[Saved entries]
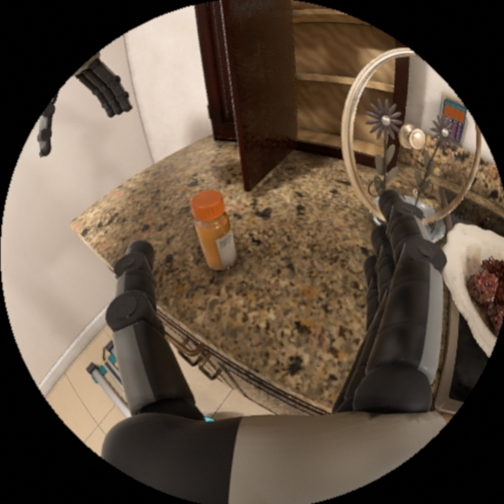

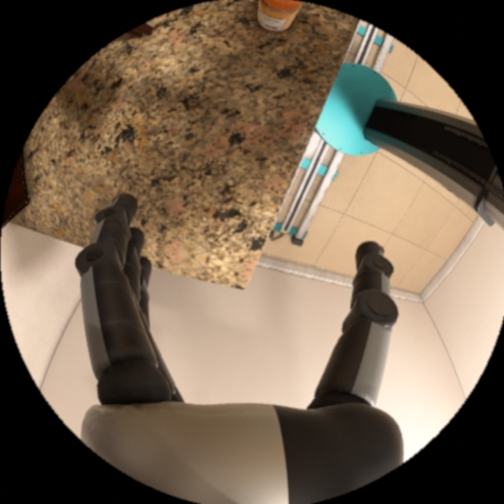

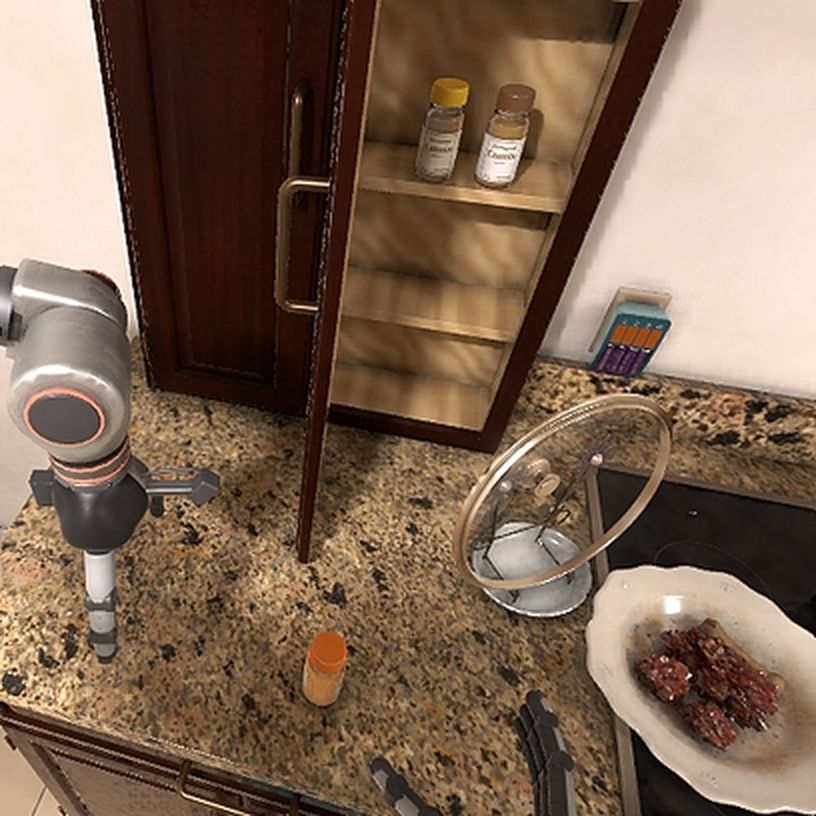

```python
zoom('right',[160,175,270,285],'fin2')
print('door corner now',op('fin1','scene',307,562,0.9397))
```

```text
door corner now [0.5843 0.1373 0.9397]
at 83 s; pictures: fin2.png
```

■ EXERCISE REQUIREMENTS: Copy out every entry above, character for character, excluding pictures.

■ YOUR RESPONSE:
```python
zoom('right',[160,175,270,285],'fin2')
print('door corner now',op('fin1','scene',307,562,0.9397))
```

```text
door corner now [0.5843 0.1373 0.9397]
at 83 s; pictures: fin2.png
```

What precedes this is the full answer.